Il y existe un autre fait remarquable à souligner. Il y a peu de temps, Delhaize quittait AMS, l’alliance européenne d’achat, pour rejoindre Coopernic. Ahold est le membre dominant d’AMS et il semblerait que Delhaize n’avait aucune envie de dévoiler une partie de ses conditions d’achat à Ahold, étant donné qu’Albert Heijn est un concurrent sur le marché belge.


Puisqu’au niveau des achats européens, Delhaize a tourné le dos à Ahold, il semblerait que c’est Ahold qui a pris l’initiative des pourparlers actuels. Pourquoi Delhaize aurait-il quitté AMS pour présenter une bague de fiançailles à Ahold quelques mois plus tard ? Pour l’instant, tout est encore à un stade très précoce, mais si les deux parties avaient été en discussions depuis un certain temps, le départ de Delhaize d’AMS n’aurait aucun sens.


Cela peut néanmoins avantager Delhaize dans ses pourparlers avec Ahold. A l’heure actuelle, le retailer français E. Leclerc fait également partie de Coopernic et AMS approuvera certainement l’affiliation d’un important retailer français.


Pas de fusion mais une reprise

Alors que les discussions entre Ahold et Delhaize ont été confirmées, il faut néanmoins patienter pour savoir si elles aboutiront à un accord où toutes les parties intéressées peuvent se retrouver et où les différentes cultures organisationnelles peuvent se concilier en un ensemble harmonieux.

 

Compte tenu de la sensibilité du sujet, on parle officiellement d’une fusion ou – comme mentionné par les deux parties – d’une association des deux entreprises. Vu la réalité, il s’agirait plutôt d’une reprise de Delhaize par Ahold qui est plus important, plus rentable et mieux préparé à l’avenir omnichannel.

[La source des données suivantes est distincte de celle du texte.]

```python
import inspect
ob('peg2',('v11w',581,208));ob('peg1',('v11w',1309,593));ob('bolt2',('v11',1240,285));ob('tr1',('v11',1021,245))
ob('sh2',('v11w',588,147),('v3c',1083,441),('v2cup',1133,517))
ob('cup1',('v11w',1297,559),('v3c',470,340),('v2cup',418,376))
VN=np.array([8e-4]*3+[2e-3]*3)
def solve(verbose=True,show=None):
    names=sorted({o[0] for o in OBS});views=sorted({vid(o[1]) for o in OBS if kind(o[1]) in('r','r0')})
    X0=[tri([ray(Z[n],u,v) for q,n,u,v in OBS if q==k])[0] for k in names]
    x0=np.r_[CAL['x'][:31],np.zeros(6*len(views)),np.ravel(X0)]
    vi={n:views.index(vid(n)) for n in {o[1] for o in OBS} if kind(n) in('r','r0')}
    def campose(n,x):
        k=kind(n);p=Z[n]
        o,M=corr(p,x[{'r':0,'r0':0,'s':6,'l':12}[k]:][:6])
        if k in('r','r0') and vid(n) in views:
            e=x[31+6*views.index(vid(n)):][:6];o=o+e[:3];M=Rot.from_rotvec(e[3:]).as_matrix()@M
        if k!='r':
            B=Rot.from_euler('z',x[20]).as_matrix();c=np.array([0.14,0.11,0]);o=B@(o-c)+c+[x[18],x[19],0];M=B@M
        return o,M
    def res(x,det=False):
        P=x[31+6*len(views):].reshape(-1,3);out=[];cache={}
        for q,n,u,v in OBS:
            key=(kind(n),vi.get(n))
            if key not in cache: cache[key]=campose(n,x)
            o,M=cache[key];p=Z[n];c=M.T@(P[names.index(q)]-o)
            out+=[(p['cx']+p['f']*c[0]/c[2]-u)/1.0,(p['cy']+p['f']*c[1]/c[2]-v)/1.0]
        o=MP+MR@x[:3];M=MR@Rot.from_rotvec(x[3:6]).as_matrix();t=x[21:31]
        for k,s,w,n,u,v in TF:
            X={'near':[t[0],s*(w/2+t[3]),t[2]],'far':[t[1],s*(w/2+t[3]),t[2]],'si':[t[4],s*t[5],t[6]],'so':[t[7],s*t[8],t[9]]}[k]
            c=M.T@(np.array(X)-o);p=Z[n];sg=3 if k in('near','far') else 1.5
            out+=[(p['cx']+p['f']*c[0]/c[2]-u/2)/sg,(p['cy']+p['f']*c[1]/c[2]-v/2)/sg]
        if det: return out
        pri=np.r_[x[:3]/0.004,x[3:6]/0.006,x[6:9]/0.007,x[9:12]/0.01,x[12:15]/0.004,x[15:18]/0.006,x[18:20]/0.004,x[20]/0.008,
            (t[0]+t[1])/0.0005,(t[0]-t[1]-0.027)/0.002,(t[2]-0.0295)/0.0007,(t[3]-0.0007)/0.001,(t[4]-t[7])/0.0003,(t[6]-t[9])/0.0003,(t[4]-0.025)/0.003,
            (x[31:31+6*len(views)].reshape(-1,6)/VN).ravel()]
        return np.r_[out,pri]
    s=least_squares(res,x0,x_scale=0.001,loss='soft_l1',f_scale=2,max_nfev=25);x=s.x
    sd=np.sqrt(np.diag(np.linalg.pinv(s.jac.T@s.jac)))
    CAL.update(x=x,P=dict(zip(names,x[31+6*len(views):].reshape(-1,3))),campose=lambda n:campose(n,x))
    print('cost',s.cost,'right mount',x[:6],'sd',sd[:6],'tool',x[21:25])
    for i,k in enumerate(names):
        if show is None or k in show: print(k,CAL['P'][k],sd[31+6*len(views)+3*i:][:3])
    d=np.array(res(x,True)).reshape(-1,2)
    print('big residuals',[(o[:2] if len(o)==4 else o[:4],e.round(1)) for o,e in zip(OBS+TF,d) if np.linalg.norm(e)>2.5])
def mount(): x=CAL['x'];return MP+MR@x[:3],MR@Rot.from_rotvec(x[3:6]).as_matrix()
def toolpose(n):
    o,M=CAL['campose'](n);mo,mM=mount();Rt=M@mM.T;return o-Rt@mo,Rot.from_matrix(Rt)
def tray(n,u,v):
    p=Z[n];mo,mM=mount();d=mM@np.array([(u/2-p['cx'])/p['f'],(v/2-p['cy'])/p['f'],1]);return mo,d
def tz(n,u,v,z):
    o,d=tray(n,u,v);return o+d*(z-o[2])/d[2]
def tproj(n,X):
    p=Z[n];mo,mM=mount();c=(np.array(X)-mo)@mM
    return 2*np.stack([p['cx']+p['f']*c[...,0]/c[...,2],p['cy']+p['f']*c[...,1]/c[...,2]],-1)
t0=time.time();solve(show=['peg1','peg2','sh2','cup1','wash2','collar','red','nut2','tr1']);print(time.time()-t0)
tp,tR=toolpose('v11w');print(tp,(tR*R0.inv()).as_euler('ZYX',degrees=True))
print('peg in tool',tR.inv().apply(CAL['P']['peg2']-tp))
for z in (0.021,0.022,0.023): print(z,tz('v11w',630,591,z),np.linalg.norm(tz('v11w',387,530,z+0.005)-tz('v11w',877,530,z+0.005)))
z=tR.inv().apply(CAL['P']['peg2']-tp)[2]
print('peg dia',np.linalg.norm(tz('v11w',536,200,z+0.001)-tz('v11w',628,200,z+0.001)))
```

Voilà le message que Dick Boer et Frans Muller doivent faire passer de manière diplomatique à l’arrière-ban. Un défi en soi, certainement maintenant avec trois fuites d’information provenant de la table des négociations. D’autre part, vu la situation actuelle dans le retail, aucune organisation ne peut échapper à ce genre de défis.